There are several limitations to our work which should be considered. Firstly, the issue of potential biases, which apply to any consensus process: these include anchoring or participant selection biases.61 The research team tried to mitigate bias through the survey design, using open ended questions analysed through a thematic analysis, and by adapting the expert recruitment process, but it is unlikely that it was eliminated entirely. Despite an aim for geographical diversity and several actions taken to foster it, representation was skewed towards Europe and more specifically the United Kingdom. This could be explained in part by the following factors: a likely selection bias in the Steering Group’s expert recommendations, a higher interest in our open invitation to contribute coming from European/UK scientists (25 out of 30 experts approaching us, 83%), and a lack of control over the response rate and self-reported geographical location of participating experts. Considerable attention was also paid to diversity and balance between stakeholder groups, even though clinicians and engineers were the most represented, partly due to the profile of researchers who contacted us spontaneously after the public announcement of the project. Stakeholder group analyses were performed to identify any marked disagreements from underrepresented groups. Finally, as also noted by the authors of the SPIRIT-AI and CONSORT-AI guidelines,25 26 few examples of studies reporting on the early stage clinical evaluation of AI systems were available at the time we started developing the DECIDE-AI guideline. This might have impacted the exhaustiveness of the initial item list created from literature review. However, the wide range of stakeholders involved and design of the first round of Delphi allowed identification of several additional candidate items which were added in the second iteration of the item list.

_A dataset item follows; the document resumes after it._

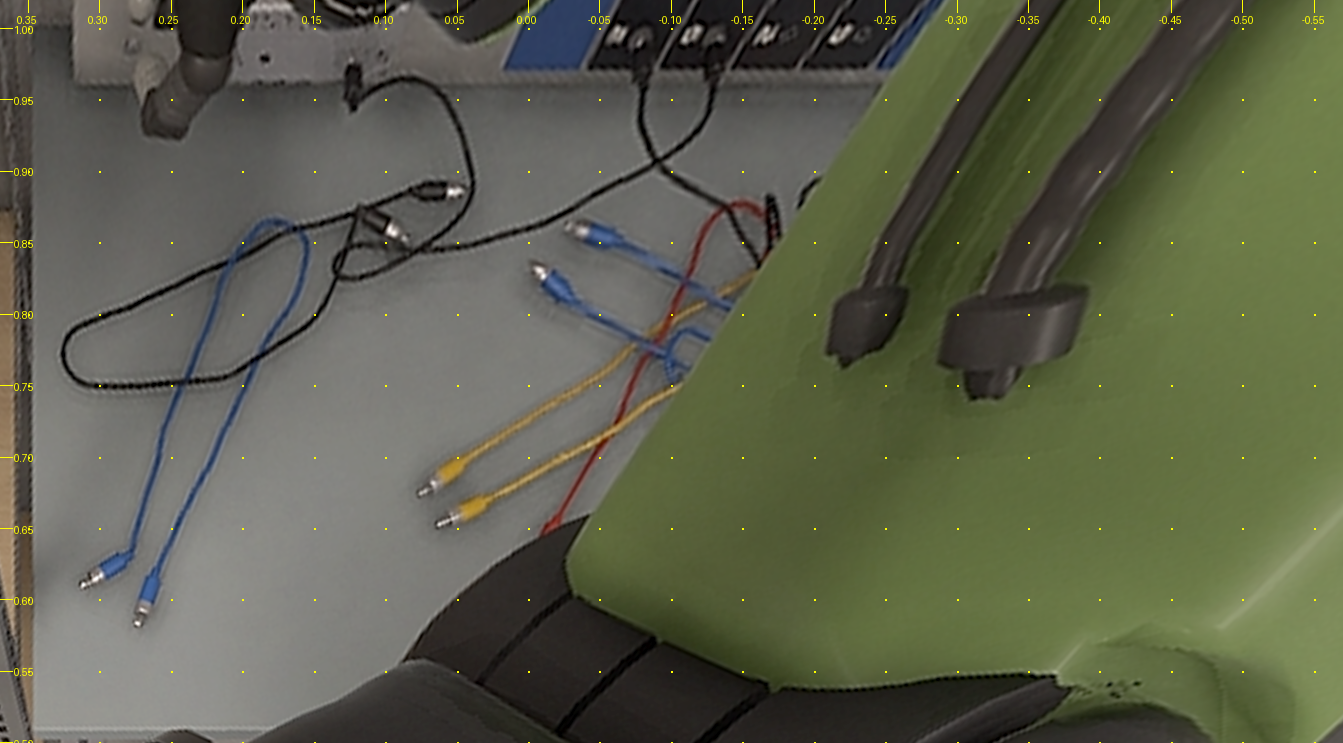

The introduction of AI into healthcare needs to be supported by sound, robust and comprehensive evidence generation and reporting. This is essential both to ensure the safety and efficacy of AI systems, and to gain the trust of patients, practitioners, and purchasers, so that this technology can realise its full potential to improve patient care. The DECIDE-AI guideline aims to improve the reporting of early stage live clinical evaluation of AI systems, which lay the foundations for both larger clinical studies and later widespread adoption.